As Cliff Mason noted earlier today, Cramer likes to talk about "pin action" a lot -- the effect that one company's good fortune usually has on other, related companies (parts manufacturers, for example). The key word, however, is "usually." In the disastrous market we have these days, you can't even depend on this pin action any more.
Hewlett-Packard , one of Cramer's favorites (and which his charitable trust owns) had an outstanding day by any measure on Tuesday with its fourth quarter earning preannouncement. But what happened next? NOTHING. That's the problem. "Zero pin action."
In "normal" times, if a company like HPQ performs well, you'd expect companies that make computer hardware, software and accessories to get a piece of the pie, an echo of the pin action. HPQ "is the kind of company that can generate genuine pin action. What was good for Hewlett-Packard used to be good for dozens of companies.

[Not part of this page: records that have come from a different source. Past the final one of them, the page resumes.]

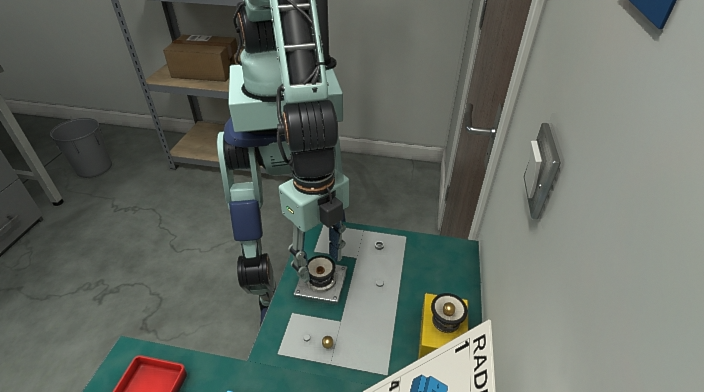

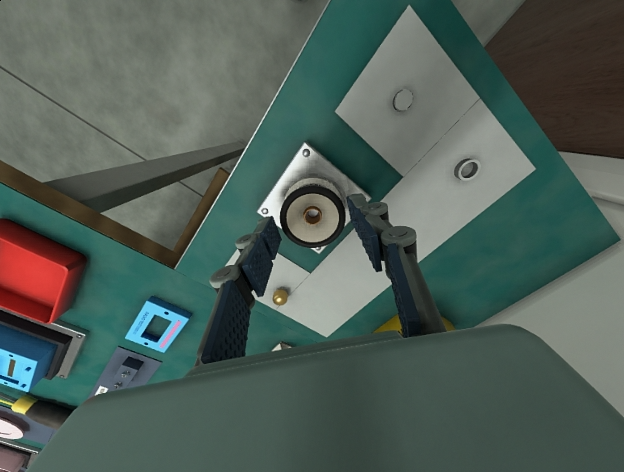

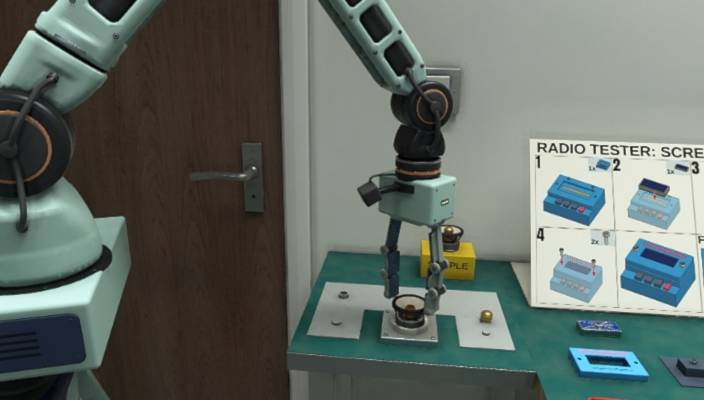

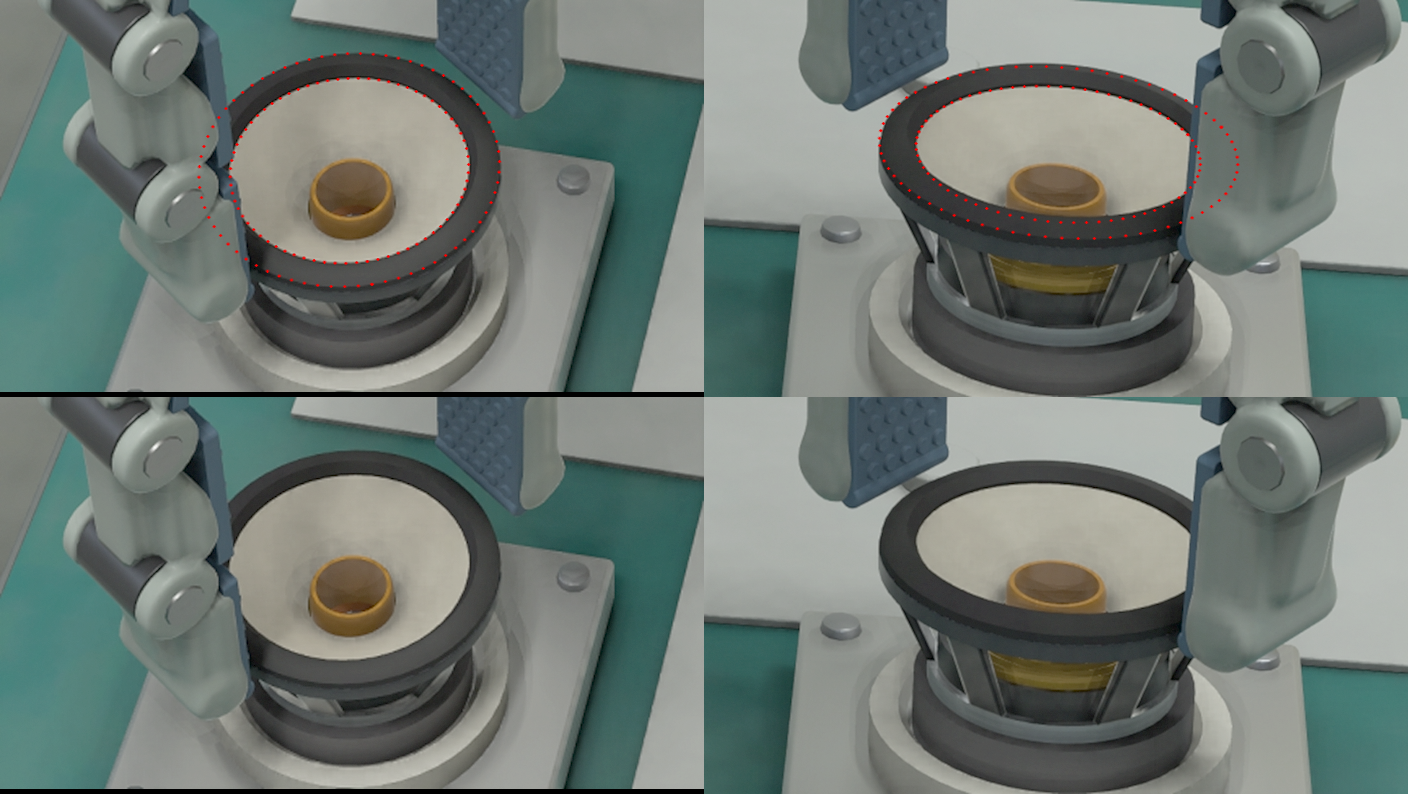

But not this time."
Intel , which makes the chips in many HP computers, also preannounced its fourth quarter, but on a different note: "things are bad." Cisco , which uses HP hardware, has reported slowdown. Glassmaker Corning reported less demand for widescreen TVs and computer monitors. "There is simply no pin action to be had," laments Cramer. "Nothing works off this good news for Hewlett-Packard except Hewlett-Packard."
The tech sector in general looks like the overall market: dismal. And it didn't get a bump from Hewlett-Packard's preannouncement either. Cramer: "The bad news is already in from these other companies. Frankly, I find all of this really puzzling. Tech isn't a zero sum game. There should be some pin action considering how many companies HPQ buys from and sells to. But there's none."

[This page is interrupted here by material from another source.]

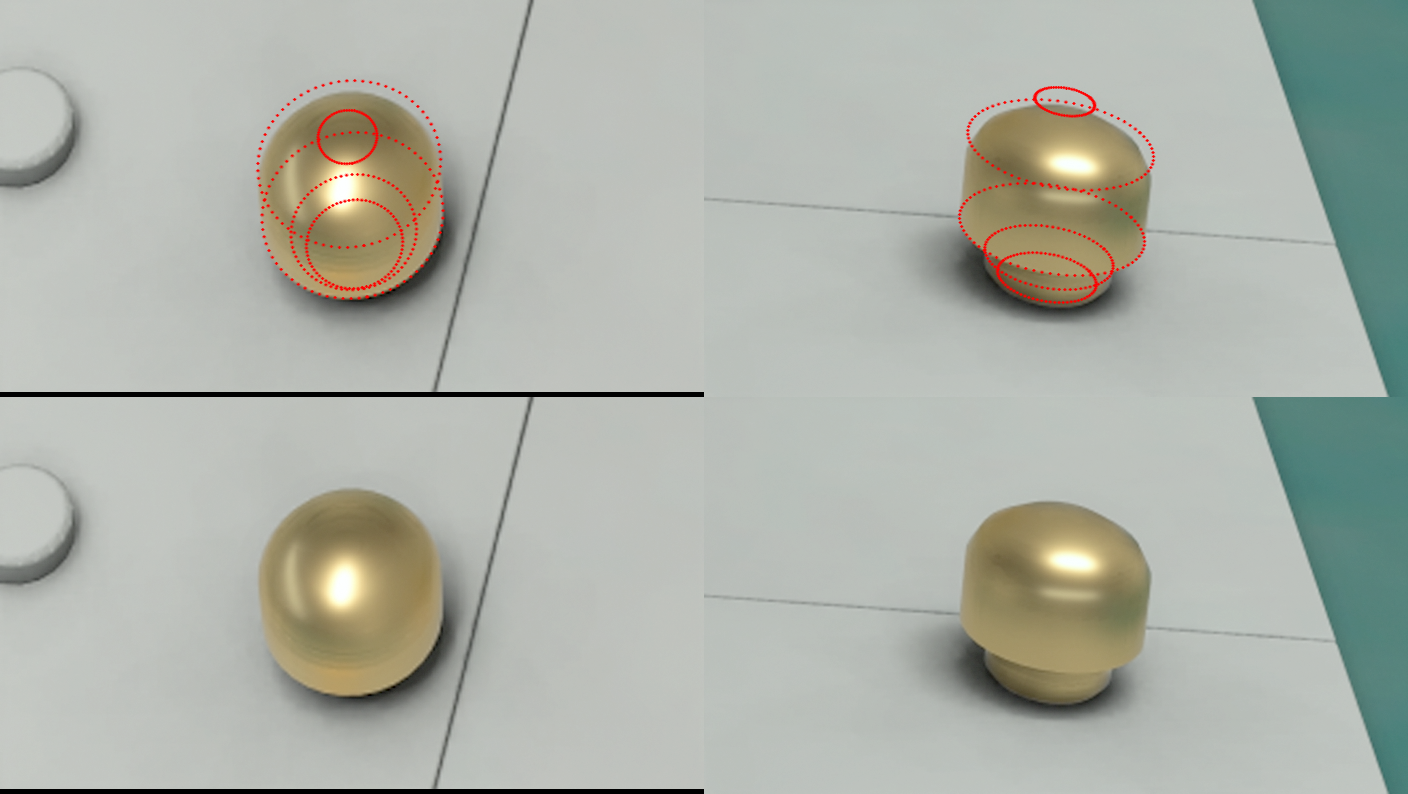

And the question of the day: in this awful environment, how did Hewlett-Packard do so well? How did it "transcend the rest of tech?" Cramer cites three ways in which HPQ is beatig the downturn for now: "it's got great management, because it's cutting costs, and because it's taking share."
Stay away from other tech stocks, advises Cramer. "But Hewlett-Packard has proven itself." Even with its price dropping in today's market freefall, it's "a gift, as you usually don't get to buy a stock this cheap after the kind of run it had yesterday..."
Cramer is the first to admit that Hewlett-Packard doesn't meet his usual set of criteria -- it's not "recession resistant, trading at or near cash, or yielding over 4% in this market." But because it's trading at 8.4 times its earnings forecast for 2009 (while competitors are trading about 10 times next year's numbers), it's "cheap compared to the rest of tech."
Bottom line: "What's good for Hewlett-Packard may not be good for anyone else anymore, since there's no pin action here, but at least it's still good for Hewlett-Packard."